XFS: Abysmal write performance because of excessive seeking (allocation groups to blame?)
Stan Hoeppner
stan at hardwarefreak.com
Mon Apr 9 18:38:04 CDT 2012
On 4/9/2012 6:02 AM, Stefan Ring wrote:
>> Not at all. You can achieve this performance with the 6 300GB spindles
>> you currently have, as Christoph and I both mentioned. You simply lose
>> one spindle of capacity, 300GB, vs your current RAID6 setup. Make 3
>> RAID1 pairs in the p400 and concatenate them. If the p400 can't do this
>> concat the mirror pair devices with md --linear. Format the resulting
>> Linux block device with the following and mount with inode64.
>>
>> $ mkfs.xfs -d agcount=3 /dev/[device]
>>
>> That will give you 1 AG per spindle, 3 horizontal AGs total instead of 4
>> vertical AGs as you get with default striping setup. This is optimal
>> for your high IOPS workload as it eliminates all 'extraneous' seeks
>> yielding a per disk access pattern nearly identical to EXT4. And it
>> will almost certainly outrun EXT4 on your RAID6 due mostly to the
>> eliminated seeks, but also to elimination of parity calculations.
>> You've wiped the array a few times in your testing already right, so one
>> or two more test setups should be no sweat. Give it a go. The results
>> will be pleasantly surprising.
>
> Well I had to move around quite a bit of data, but for the sake of
> completeness, I had to give it a try.
>
> With a nice and tidy fresh XFS file system, performance is indeed
> impressive – about 16 sec for the same task that would take 2 min 25
> before. So that’s about 150 MB/sec, which is not great, but for many
> tiny files it would perhaps be a bit unreasonable to expect more. A
150MB/s isn't correct. Should be closer to 450MB/s. This makes it
appear that you're writing all these files to a single directory. If
you're writing them fairly evenly to 3 directories or a multiple of 3,
you should see close to 450MB/s, if using mdraid linear over 3 P400
RAID1 pairs. If this is what you're doing then something seems wrong
somewhere. Try unpacking a kernel tarball. Lots of subdirectories to
exercise all 3 AGs thus all 3 spindles.
> simple copy of the tar onto the XFS file system yields the same linear
> performance, the same as with ext4, btw. So 150 MB/sec seems to be the
> best these disks can do, meaning that theoretically, with 3 AGs, it
> should be able to reach 450 MB/sec under optimal conditions.

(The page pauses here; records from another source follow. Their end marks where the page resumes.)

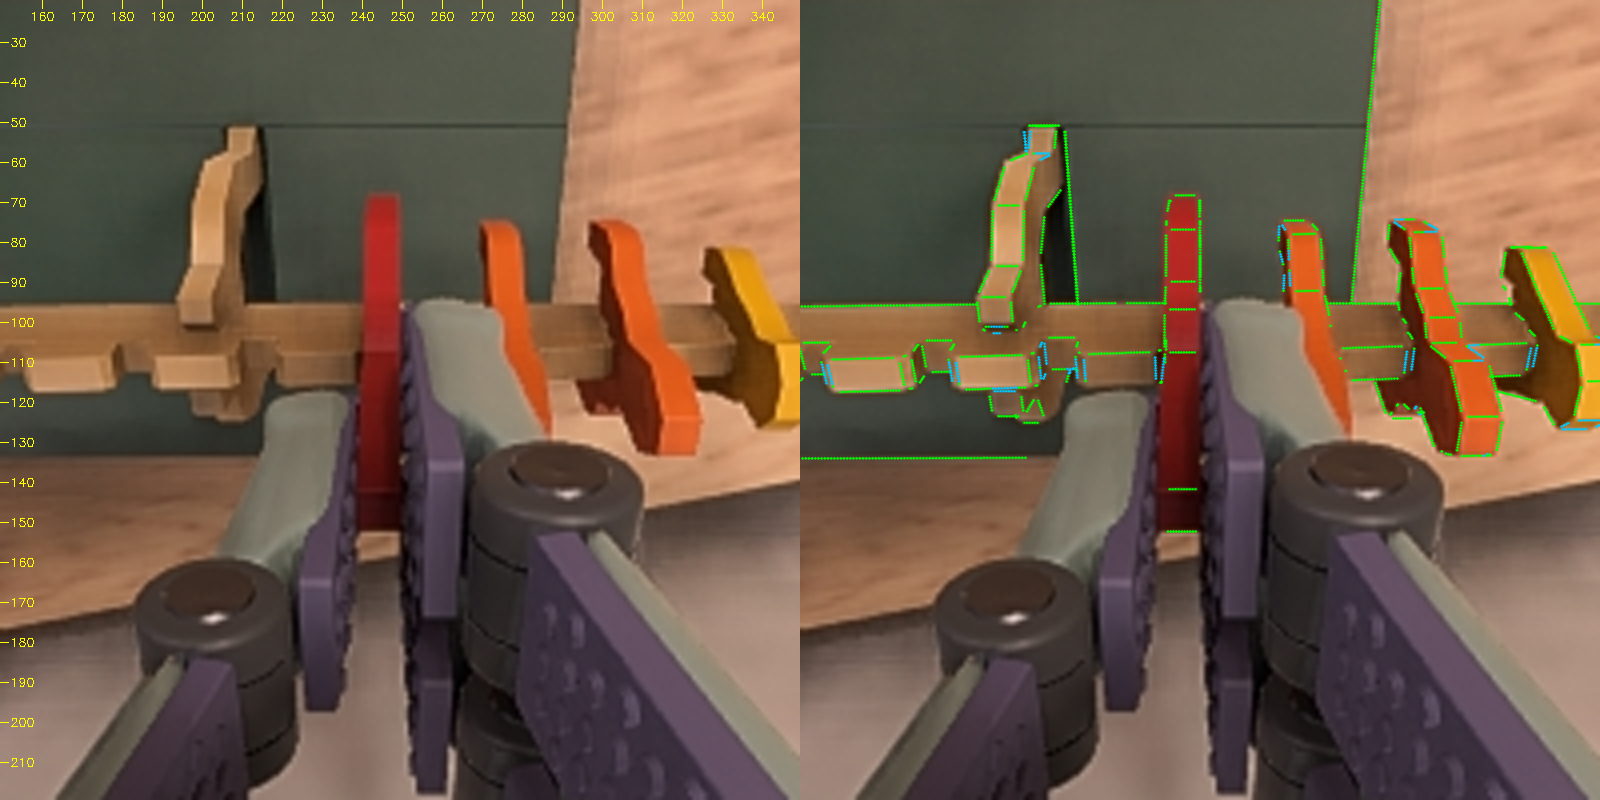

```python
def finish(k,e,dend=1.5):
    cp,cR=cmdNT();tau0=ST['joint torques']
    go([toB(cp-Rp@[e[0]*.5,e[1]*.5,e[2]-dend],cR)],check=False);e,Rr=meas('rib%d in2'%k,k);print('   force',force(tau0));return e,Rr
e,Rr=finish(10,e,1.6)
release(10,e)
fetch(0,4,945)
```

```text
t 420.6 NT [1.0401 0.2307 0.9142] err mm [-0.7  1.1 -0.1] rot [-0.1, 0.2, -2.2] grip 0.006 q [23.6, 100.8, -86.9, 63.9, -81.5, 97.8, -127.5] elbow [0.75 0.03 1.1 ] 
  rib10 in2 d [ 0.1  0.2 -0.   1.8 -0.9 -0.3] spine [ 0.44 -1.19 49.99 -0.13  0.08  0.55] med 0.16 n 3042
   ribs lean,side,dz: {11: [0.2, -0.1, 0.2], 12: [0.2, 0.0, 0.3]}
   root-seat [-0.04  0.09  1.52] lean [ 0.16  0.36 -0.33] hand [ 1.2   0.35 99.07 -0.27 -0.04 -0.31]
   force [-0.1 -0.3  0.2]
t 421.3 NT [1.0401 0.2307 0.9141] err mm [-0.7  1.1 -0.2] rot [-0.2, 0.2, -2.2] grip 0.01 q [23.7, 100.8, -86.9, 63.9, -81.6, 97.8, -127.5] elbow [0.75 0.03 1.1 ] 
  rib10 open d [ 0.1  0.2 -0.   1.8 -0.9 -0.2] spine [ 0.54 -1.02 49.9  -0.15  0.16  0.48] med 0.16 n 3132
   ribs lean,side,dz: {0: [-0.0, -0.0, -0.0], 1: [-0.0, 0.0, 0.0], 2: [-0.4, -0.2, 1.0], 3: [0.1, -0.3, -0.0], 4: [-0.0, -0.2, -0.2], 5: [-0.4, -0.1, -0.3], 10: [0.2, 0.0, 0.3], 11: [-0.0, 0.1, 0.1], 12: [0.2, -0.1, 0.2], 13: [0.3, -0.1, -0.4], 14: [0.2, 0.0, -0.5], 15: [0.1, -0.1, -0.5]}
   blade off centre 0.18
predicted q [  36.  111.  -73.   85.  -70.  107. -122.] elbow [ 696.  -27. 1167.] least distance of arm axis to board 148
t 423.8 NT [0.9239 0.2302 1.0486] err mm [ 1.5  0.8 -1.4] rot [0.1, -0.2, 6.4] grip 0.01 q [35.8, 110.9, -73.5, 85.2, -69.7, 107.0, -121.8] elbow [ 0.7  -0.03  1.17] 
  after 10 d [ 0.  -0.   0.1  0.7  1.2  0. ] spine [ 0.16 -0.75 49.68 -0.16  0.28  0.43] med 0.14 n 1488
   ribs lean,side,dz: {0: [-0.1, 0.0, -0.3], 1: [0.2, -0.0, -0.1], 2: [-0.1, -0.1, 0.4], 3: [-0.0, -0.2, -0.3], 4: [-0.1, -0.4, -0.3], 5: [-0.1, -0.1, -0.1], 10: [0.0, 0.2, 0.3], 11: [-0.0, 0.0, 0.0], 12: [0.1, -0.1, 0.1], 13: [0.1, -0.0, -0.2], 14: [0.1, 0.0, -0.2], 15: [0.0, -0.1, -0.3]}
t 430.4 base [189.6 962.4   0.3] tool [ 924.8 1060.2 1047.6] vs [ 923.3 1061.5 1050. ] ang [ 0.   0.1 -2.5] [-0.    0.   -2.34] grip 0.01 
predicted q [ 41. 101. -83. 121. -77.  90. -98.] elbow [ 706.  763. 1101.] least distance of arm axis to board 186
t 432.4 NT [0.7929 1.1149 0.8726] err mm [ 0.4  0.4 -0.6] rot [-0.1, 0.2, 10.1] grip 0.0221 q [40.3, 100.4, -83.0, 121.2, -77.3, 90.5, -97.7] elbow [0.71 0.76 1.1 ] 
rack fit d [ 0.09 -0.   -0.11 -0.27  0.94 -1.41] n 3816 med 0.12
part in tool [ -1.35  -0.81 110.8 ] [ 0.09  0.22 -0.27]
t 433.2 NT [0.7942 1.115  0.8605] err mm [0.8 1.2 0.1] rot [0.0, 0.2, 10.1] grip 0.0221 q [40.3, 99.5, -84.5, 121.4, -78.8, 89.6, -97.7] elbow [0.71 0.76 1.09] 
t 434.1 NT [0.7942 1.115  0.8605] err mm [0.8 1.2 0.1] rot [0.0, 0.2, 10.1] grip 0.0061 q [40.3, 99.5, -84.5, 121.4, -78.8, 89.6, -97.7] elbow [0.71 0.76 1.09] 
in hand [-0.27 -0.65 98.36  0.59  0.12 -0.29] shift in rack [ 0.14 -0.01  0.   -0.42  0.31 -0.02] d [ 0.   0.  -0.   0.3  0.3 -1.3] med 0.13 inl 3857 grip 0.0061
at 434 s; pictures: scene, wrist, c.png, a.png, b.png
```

The optimal condition, again, requires writing 3 of this file to 3
directories to hit ~450MB/s, which you should get close to if using
mdraid linear over RAID1 pairs. XFS is a filesystem after all, so it's
parallelism must come from manipulating usage of filesystem structures.
I thought I explained all of this previously when I introduced the "XFS
concat" into this thread.
> I will still do a test with the free space fragmentation priming on
> the concatenated AG=3 volume, because it seems to be rather slow as
> well.
> But then I guess I’m back to ext4 land. XFS just doesn’t offer enough
> benefits in this case to justify the hassle.
If you were writing to only one directory I can understand this
sentiment. Again, if you were writing 3 directories fairly evenly, with
the md concat, then your sentiment here should be quite different.